Fibonacci Fundamentals Tutorial

Fibonacci Fundamentals Tutorial




First of all some background on Leonardo Fibonacci…

Leonardo Fibonacci was a famous Italian mathematician who was born approximately 1170. As a young person, Leonardo traveled with his father helping him with his work and it was during this time period that he chanced upon the Hindu-Arabic numeral system.

And forthwith onto the Fibonacci numbers that traders about the world use…

Fibonacci numbers were developed by Leonardo Fibonacci and they’re merely a series of numbers that when you add together the leading two numbers you come up with the following number in the chronological ordern. Here is an example:

The ratios arise from the series: 1, 2, 3, 5, 8, 13, 21, 34, 55, 89, 144…

The golden ratio 1·618034 is also called the golden section or the golden average.
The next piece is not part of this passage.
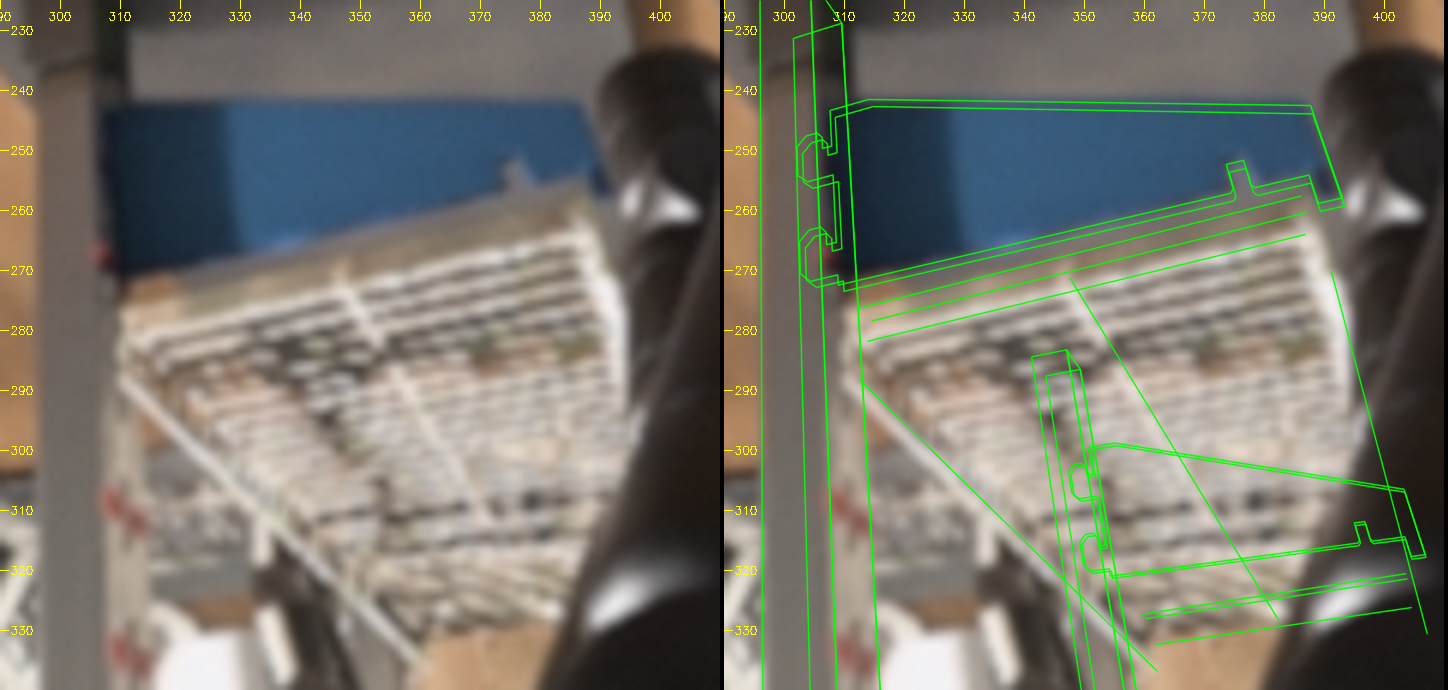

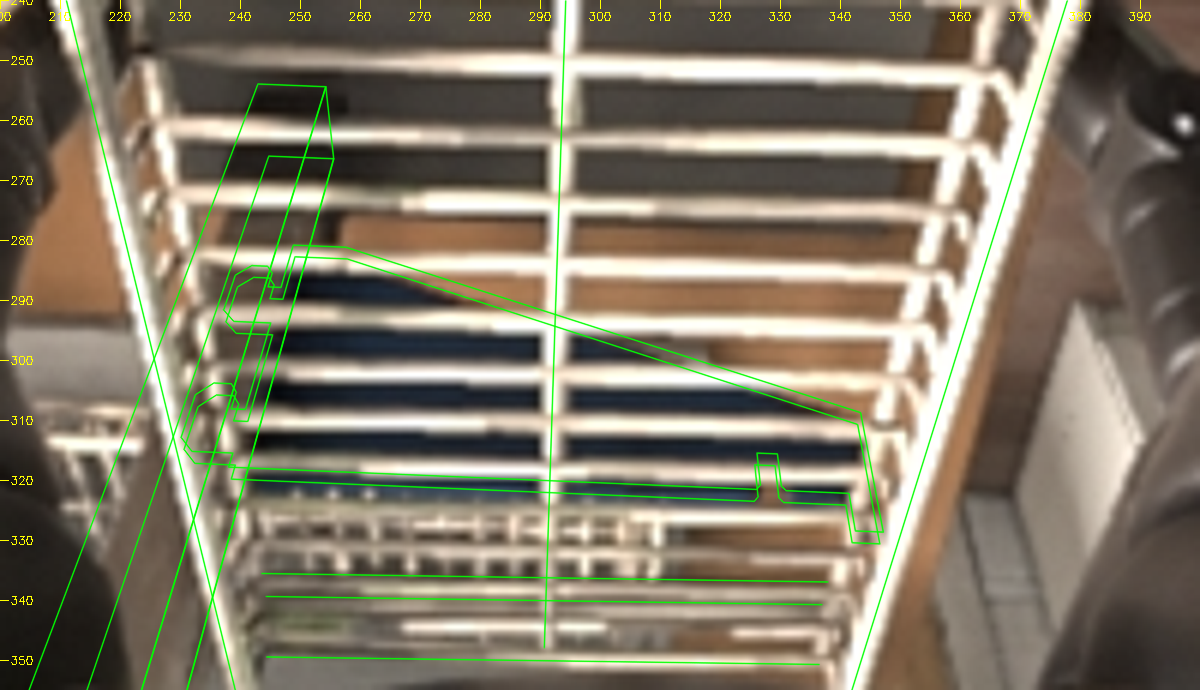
This series of numbers is arrived at by beginning with 1 then 2 and then summing 1 + 2 to come up with 3, the third number in the fibonacci series. Then, adding up 2 + 3 to get 5 and so forth. The numeral relationship between these fibonacci numbers is what gives us the Fibonacci retracements and expansions in technical examination trading. Beginning with the initial few numbers in the ordern, if you calculate the ratio of any number to the following higher number, you get.618. So take for example, 55 divided by 89 and you will get.618.

How do I use this fibonnaci data in Forex trading?
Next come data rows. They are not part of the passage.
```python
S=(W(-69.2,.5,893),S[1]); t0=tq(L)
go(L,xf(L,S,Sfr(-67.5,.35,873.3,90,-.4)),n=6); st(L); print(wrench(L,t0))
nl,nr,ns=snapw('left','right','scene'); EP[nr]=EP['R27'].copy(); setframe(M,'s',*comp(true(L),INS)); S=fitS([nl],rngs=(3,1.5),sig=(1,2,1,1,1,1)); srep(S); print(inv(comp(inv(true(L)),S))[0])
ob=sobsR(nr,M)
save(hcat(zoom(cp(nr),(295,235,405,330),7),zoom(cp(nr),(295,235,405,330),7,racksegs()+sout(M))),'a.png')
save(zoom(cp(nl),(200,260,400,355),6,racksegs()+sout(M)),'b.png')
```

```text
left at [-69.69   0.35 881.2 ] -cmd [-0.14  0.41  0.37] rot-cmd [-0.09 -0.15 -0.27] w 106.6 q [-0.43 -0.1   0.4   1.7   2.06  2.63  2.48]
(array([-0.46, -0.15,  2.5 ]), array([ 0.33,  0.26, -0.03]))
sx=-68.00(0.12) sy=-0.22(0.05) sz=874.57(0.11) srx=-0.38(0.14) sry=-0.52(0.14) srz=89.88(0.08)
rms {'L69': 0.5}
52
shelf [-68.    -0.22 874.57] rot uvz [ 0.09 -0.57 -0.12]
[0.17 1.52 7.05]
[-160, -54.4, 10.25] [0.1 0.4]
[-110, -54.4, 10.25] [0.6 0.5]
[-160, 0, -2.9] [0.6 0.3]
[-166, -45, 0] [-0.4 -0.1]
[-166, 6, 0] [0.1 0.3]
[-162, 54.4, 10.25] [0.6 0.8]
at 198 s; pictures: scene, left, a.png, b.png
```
Forex money pairs will frequently retrace a fibonnaci ratio percent of the preceding wave before continuing a trend. Fibonacci levels:0.236, 0.382, 0.618, 0.764. are the most shared used with the 50% level also shared (but not a fib level) as Forex traders use this additional degree since the propensity of money pairs to carry on with a trend after retracing half of the former move is eminent. money traders utilize Fibonacci retracement levels as possible “sustain and resistance” zones. When clusters of these areas are found together they can be strong entry points. You won’t really need to know how to calculate all of this. Your charting software will do all the work for you.

Modern chart platforms generally include a Fibonacci retracement and extension tool. We utilize Swing Highs and Swing Lows to compute these areas which need to be obvious areas on a chart which other traders will clarify. This helps with the self fulfilling prophecy part of this kind of entry when other market participants go into as and when we do.